Hansjörg Müller / 07.01.2016 / 06:20 / 3 / Seite ausdrucken

Öffentlich-rechtlicher Rundfunk: Günther Oettingers kurzes Gedächnis

In seinem grossartigen Buch über den Siegeszug der amerikanischen Populärkultur im deutschen Sprachraum zitiert der Filmkritiker Wolfram Knorr General Lucius D. Clay, den US-Militärgouverneur im Deutschland der unmittelbaren Nachkriegszeit: Bereits 1946 hätten sich die Amerikaner dort um eine «zureichende Rundfunkgesetzgebung» bemüht, doch leider ohne Erfolg. «Die deutsche Unfähigkeit, demokratische Freiheit wirklich zu erfassen, hat sich wohl auf keinem anderen Gebiet als dem des Rundfunks so deutlich gezeigt», resümierte Clay resigniert.

Dabei fand der General eben das undemokratisch, was die Deutschen bis heute für einen Pfeiler ihrer Demokratie halten: den öffentlich-rechtlichen Rundfunk. «Gesellschaftlich relevante Gruppen» sollten in den Rundfunkräten das Sagen haben, worunter der deutsche Gesetzgeber unter anderem Kirchen und Gewerkschaften, vor allem aber die in den Parlamenten vertretenen Parteien verstand.
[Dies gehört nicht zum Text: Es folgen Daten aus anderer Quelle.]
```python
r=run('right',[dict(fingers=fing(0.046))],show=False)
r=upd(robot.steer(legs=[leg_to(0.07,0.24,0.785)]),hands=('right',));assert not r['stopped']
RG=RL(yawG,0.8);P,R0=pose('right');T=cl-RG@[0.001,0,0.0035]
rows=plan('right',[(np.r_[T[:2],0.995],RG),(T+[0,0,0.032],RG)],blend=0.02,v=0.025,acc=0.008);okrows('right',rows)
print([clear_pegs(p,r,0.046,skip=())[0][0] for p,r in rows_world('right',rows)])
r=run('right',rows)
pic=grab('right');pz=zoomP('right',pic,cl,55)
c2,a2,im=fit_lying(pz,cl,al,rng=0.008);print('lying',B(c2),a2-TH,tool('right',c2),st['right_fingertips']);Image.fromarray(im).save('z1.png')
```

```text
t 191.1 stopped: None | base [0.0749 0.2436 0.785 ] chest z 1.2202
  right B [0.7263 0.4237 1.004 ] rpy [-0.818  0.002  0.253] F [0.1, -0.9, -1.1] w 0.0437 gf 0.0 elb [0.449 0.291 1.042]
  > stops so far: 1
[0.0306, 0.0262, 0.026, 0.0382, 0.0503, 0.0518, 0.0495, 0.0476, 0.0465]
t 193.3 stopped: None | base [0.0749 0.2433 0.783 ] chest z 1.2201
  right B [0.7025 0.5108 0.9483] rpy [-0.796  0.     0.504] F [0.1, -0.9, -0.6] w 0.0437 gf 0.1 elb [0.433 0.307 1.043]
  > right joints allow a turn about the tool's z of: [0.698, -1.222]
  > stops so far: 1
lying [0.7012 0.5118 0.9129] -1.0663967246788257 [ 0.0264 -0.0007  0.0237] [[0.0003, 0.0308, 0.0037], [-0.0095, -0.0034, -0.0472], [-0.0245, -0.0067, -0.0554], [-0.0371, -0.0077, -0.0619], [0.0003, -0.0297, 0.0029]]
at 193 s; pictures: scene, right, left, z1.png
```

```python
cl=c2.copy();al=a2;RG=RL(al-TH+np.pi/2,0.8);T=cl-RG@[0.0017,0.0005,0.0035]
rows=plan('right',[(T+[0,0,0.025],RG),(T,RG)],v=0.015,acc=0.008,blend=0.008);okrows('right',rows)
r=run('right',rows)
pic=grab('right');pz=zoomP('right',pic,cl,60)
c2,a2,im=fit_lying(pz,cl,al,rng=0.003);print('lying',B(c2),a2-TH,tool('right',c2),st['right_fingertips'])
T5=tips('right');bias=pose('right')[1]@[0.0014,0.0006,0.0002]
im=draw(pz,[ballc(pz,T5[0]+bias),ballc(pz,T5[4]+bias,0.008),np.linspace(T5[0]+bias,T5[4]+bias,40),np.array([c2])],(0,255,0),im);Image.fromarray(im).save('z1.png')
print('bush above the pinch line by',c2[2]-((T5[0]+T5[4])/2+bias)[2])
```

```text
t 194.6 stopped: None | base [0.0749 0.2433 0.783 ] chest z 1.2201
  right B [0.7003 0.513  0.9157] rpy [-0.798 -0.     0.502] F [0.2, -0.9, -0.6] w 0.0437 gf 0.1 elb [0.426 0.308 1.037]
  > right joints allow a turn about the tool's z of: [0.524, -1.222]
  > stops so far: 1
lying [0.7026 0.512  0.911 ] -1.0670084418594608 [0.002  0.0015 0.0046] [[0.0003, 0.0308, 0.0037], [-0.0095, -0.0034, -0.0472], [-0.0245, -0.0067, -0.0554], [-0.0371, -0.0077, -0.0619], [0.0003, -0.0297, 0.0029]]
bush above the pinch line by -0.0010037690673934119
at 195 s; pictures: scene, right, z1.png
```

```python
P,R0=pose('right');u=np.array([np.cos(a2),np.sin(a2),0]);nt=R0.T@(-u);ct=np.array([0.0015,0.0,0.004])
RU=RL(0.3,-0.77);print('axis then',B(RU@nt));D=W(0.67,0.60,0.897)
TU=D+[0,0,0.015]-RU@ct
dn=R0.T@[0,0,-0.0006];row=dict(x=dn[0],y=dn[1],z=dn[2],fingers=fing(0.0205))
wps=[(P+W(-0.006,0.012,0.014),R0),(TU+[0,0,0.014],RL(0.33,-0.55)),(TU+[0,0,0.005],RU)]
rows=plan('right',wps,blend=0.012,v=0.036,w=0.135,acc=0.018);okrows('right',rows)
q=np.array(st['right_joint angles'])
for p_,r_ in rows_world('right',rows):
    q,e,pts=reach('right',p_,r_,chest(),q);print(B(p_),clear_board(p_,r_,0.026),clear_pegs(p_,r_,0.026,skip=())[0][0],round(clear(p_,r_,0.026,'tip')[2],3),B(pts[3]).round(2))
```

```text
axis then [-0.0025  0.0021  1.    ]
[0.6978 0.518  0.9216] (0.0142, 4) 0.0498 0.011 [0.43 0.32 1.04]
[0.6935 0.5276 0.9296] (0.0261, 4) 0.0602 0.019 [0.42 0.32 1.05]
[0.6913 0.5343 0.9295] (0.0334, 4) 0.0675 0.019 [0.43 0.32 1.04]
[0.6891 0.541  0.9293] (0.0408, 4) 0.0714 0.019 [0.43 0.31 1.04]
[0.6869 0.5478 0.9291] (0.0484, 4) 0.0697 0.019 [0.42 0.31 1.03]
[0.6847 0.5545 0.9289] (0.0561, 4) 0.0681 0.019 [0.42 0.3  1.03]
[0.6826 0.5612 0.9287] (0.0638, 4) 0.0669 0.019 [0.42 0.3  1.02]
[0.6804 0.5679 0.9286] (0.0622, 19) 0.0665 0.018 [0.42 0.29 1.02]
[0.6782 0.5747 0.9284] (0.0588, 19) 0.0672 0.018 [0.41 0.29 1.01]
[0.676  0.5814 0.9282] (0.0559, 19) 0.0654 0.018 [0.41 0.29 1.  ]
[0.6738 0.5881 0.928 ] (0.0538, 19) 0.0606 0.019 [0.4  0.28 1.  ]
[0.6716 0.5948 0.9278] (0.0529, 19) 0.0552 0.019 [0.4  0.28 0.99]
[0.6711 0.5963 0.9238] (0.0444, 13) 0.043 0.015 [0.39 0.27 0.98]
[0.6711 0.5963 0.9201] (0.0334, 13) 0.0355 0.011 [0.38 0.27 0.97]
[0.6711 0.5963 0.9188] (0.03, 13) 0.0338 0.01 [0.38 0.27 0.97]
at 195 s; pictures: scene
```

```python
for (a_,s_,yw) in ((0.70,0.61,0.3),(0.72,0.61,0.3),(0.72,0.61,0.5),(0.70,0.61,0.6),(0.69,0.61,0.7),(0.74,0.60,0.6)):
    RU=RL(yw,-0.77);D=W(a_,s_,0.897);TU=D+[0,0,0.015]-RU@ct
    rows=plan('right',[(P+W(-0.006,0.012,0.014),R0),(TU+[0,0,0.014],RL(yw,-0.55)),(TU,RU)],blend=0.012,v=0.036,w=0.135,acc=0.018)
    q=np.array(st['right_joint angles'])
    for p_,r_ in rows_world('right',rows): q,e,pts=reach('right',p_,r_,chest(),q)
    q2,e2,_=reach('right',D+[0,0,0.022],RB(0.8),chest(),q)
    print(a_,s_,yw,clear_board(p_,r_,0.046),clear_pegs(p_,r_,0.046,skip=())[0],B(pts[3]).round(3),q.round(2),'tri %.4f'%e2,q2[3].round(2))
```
Einem Mann wie Clay, der aus seiner Heimat kommerziell organisierte Networks wie NBC oder CBS kannte, musste das abstrus vorkommen, während es dem deutschen Bildungsbürgertum als eine Garantie dafür erscheinen mochte, dass Rundfunk und Fernsehen einen wie auch immer definierten Bildungsauftrag erfüllten.

Dass Clay recht hatte, zeigt sich dieser Tage in Warschau, wo eine rechte Regierung das staatliche Fernsehen bis hinunter zur Moderatoren- ebene rücksichtslos umgestaltet. Ausgerechnet der deutsche EU-Kommissar Günther Oettinger hat sich darüber heftig beklagt. Dabei müsste er doch wissen, dass politische Einflussnahme bei staatlich organisierten Medien systemimmanent ist: Genau das, was die polnische Regierung nun macht, hat – wenn auch weniger plump und brutal – Oettingers CDU praktiziert, als dieser noch Ministerpräsident von Baden-Württemberg war.

Nachdem dort 1998 durch eine Fusion der Südwestrundfunk entstanden war, hörte ein Zeitungsreporter zufällig mit, wie Oettingers Vorgänger Erwin Teufel einem Parteikollegen zuraunte: «So, und jetzt noch die richtigen Leut an die wichtigen Stellen.» Damit hatte er perfekt umschrieben, worin staatliche Medienpolitik besteht, egal ob in Stuttgart oder in Warschau.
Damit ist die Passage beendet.